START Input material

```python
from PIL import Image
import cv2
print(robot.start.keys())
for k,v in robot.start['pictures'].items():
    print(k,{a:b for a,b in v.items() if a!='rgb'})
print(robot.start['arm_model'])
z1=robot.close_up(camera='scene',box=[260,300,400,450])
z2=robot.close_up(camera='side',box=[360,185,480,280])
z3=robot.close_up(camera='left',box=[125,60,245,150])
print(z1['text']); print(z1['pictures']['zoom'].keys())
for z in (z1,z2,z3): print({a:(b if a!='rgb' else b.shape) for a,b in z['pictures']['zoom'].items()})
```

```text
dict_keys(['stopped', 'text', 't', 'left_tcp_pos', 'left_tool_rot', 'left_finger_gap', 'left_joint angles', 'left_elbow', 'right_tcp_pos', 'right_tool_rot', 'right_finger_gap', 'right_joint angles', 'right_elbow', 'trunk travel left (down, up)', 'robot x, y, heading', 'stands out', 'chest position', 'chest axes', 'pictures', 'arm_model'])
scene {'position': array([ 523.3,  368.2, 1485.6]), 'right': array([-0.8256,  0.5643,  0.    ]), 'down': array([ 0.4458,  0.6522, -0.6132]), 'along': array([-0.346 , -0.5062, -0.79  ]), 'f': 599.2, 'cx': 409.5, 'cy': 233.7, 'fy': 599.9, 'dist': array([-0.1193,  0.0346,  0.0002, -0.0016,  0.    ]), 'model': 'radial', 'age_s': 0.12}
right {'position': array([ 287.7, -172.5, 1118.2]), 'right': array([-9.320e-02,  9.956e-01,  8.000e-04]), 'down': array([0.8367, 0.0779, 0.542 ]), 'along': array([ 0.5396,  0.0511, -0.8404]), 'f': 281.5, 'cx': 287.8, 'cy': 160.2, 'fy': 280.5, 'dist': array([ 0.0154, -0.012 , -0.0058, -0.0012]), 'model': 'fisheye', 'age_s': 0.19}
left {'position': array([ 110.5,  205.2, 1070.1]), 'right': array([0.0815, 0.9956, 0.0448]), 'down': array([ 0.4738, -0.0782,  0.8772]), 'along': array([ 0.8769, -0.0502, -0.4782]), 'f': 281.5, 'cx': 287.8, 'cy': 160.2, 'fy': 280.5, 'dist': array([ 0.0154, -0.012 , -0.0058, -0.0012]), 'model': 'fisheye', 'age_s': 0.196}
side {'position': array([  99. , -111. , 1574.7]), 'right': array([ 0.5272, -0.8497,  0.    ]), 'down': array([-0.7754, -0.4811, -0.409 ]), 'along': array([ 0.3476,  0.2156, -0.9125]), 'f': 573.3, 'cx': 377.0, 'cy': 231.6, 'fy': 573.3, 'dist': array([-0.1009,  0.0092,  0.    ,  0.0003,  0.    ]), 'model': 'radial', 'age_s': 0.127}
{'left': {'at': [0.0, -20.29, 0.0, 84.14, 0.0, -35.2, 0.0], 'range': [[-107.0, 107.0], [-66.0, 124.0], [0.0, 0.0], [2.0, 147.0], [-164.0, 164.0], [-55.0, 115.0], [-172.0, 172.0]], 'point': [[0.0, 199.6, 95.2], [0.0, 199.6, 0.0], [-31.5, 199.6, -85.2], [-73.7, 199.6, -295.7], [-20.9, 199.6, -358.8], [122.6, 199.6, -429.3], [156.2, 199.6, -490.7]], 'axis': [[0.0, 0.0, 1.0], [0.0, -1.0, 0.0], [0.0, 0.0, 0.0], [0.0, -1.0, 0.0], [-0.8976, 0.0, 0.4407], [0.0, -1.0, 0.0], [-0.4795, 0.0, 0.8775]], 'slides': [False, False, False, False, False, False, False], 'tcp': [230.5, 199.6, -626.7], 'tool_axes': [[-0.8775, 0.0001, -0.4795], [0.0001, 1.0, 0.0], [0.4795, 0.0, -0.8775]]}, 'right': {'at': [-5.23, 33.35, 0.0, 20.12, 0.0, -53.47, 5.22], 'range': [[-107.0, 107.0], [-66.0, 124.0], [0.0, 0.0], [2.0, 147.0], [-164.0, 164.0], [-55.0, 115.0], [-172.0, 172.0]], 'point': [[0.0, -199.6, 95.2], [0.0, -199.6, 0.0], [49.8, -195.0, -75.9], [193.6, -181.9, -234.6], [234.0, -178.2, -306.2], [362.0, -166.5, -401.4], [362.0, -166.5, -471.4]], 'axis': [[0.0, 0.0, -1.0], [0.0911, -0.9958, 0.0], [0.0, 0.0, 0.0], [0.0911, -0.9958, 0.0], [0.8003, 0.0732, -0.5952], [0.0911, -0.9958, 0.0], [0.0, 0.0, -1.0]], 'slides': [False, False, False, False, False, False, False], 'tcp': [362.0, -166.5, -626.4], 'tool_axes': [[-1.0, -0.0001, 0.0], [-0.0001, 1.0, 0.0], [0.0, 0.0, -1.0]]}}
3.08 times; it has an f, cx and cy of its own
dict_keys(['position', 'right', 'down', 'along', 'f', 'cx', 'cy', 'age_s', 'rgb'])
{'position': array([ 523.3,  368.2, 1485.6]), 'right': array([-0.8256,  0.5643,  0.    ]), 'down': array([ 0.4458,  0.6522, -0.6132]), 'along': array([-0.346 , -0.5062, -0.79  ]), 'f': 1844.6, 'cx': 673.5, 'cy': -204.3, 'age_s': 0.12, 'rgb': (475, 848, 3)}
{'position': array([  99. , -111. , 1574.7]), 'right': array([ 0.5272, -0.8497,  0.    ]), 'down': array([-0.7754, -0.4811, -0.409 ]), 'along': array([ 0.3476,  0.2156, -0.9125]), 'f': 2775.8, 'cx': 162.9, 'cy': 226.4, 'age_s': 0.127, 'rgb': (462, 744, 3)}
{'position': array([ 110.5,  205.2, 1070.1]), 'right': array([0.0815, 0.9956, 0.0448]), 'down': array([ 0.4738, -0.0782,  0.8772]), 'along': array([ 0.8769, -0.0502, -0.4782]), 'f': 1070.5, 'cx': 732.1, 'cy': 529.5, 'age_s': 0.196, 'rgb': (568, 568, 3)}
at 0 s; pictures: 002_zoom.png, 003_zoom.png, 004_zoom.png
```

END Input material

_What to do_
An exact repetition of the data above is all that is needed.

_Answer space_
```python
from PIL import Image
import cv2
print(robot.start.keys())
for k,v in robot.start['pictures'].items():
    print(k,{a:b for a,b in v.items() if a!='rgb'})
print(robot.start['arm_model'])
z1=robot.close_up(camera='scene',box=[260,300,400,450])
z2=robot.close_up(camera='side',box=[360,185,480,280])
z3=robot.close_up(camera='left',box=[125,60,245,150])
print(z1['text']); print(z1['pictures']['zoom'].keys())
for z in (z1,z2,z3): print({a:(b if a!='rgb' else b.shape) for a,b in z['pictures']['zoom'].items()})
```

```text
dict_keys(['stopped', 'text', 't', 'left_tcp_pos', 'left_tool_rot', 'left_finger_gap', 'left_joint angles', 'left_elbow', 'right_tcp_pos', 'right_tool_rot', 'right_finger_gap', 'right_joint angles', 'right_elbow', 'trunk travel left (down, up)', 'robot x, y, heading', 'stands out', 'chest position', 'chest axes', 'pictures', 'arm_model'])
scene {'position': array([ 523.3,  368.2, 1485.6]), 'right': array([-0.8256,  0.5643,  0.    ]), 'down': array([ 0.4458,  0.6522, -0.6132]), 'along': array([-0.346 , -0.5062, -0.79  ]), 'f': 599.2, 'cx': 409.5, 'cy': 233.7, 'fy': 599.9, 'dist': array([-0.1193,  0.0346,  0.0002, -0.0016,  0.    ]), 'model': 'radial', 'age_s': 0.12}
right {'position': array([ 287.7, -172.5, 1118.2]), 'right': array([-9.320e-02,  9.956e-01,  8.000e-04]), 'down': array([0.8367, 0.0779, 0.542 ]), 'along': array([ 0.5396,  0.0511, -0.8404]), 'f': 281.5, 'cx': 287.8, 'cy': 160.2, 'fy': 280.5, 'dist': array([ 0.0154, -0.012 , -0.0058, -0.0012]), 'model': 'fisheye', 'age_s': 0.19}
left {'position': array([ 110.5,  205.2, 1070.1]), 'right': array([0.0815, 0.9956, 0.0448]), 'down': array([ 0.4738, -0.0782,  0.8772]), 'along': array([ 0.8769, -0.0502, -0.4782]), 'f': 281.5, 'cx': 287.8, 'cy': 160.2, 'fy': 280.5, 'dist': array([ 0.0154, -0.012 , -0.0058, -0.0012]), 'model': 'fisheye', 'age_s': 0.196}
side {'position': array([  99. , -111. , 1574.7]), 'right': array([ 0.5272, -0.8497,  0.    ]), 'down': array([-0.7754, -0.4811, -0.409 ]), 'along': array([ 0.3476,  0.2156, -0.9125]), 'f': 573.3, 'cx': 377.0, 'cy': 231.6, 'fy': 573.3, 'dist': array([-0.1009,  0.0092,  0.    ,  0.0003,  0.    ]), 'model': 'radial', 'age_s': 0.127}
{'left': {'at': [0.0, -20.29, 0.0, 84.14, 0.0, -35.2, 0.0], 'range': [[-107.0, 107.0], [-66.0, 124.0], [0.0, 0.0], [2.0, 147.0], [-164.0, 164.0], [-55.0, 115.0], [-172.0, 172.0]], 'point': [[0.0, 199.6, 95.2], [0.0, 199.6, 0.0], [-31.5, 199.6, -85.2], [-73.7, 199.6, -295.7], [-20.9, 199.6, -358.8], [122.6, 199.6, -429.3], [156.2, 199.6, -490.7]], 'axis': [[0.0, 0.0, 1.0], [0.0, -1.0, 0.0], [0.0, 0.0, 0.0], [0.0, -1.0, 0.0], [-0.8976, 0.0, 0.4407], [0.0, -1.0, 0.0], [-0.4795, 0.0, 0.8775]], 'slides': [False, False, False, False, False, False, False], 'tcp': [230.5, 199.6, -626.7], 'tool_axes': [[-0.8775, 0.0001, -0.4795], [0.0001, 1.0, 0.0], [0.4795, 0.0, -0.8775]]}, 'right': {'at': [-5.23, 33.35, 0.0, 20.12, 0.0, -53.47, 5.22], 'range': [[-107.0, 107.0], [-66.0, 124.0], [0.0, 0.0], [2.0, 147.0], [-164.0, 164.0], [-55.0, 115.0], [-172.0, 172.0]], 'point': [[0.0, -199.6, 95.2], [0.0, -199.6, 0.0], [49.8, -195.0, -75.9], [193.6, -181.9, -234.6], [234.0, -178.2, -306.2], [362.0, -166.5, -401.4], [362.0, -166.5, -471.4]], 'axis': [[0.0, 0.0, -1.0], [0.0911, -0.9958, 0.0], [0.0, 0.0, 0.0], [0.0911, -0.9958, 0.0], [0.8003, 0.0732, -0.5952], [0.0911, -0.9958, 0.0], [0.0, 0.0, -1.0]], 'slides': [False, False, False, False, False, False, False], 'tcp': [362.0, -166.5, -626.4], 'tool_axes': [[-1.0, -0.0001, 0.0], [-0.0001, 1.0, 0.0], [0.0, 0.0, -1.0]]}}
3.08 times; it has an f, cx and cy of its own
dict_keys(['position', 'right', 'down', 'along', 'f', 'cx', 'cy', 'age_s', 'rgb'])
{'position': array([ 523.3,  368.2, 1485.6]), 'right': array([-0.8256,  0.5643,  0.    ]), 'down': array([ 0.4458,  0.6522, -0.6132]), 'along': array([-0.346 , -0.5062, -0.79  ]), 'f': 1844.6, 'cx': 673.5, 'cy': -204.3, 'age_s': 0.12, 'rgb': (475, 848, 3)}
{'position': array([  99. , -111. , 1574.7]), 'right': array([ 0.5272, -0.8497,  0.    ]), 'down': array([-0.7754, -0.4811, -0.409 ]), 'along': array([ 0.3476,  0.2156, -0.9125]), 'f': 2775.8, 'cx': 162.9, 'cy': 226.4, 'age_s': 0.127, 'rgb': (462, 744, 3)}
{'position': array([ 110.5,  205.2, 1070.1]), 'right': array([0.0815, 0.9956, 0.0448]), 'down': array([ 0.4738, -0.0782,  0.8772]), 'along': array([ 0.8769, -0.0502, -0.4782]), 'f': 1070.5, 'cx': 732.1, 'cy': 529.5, 'age_s': 0.196, 'rgb': (568, 568, 3)}
at 0 s; pictures: 002_zoom.png, 003_zoom.png, 004_zoom.png
```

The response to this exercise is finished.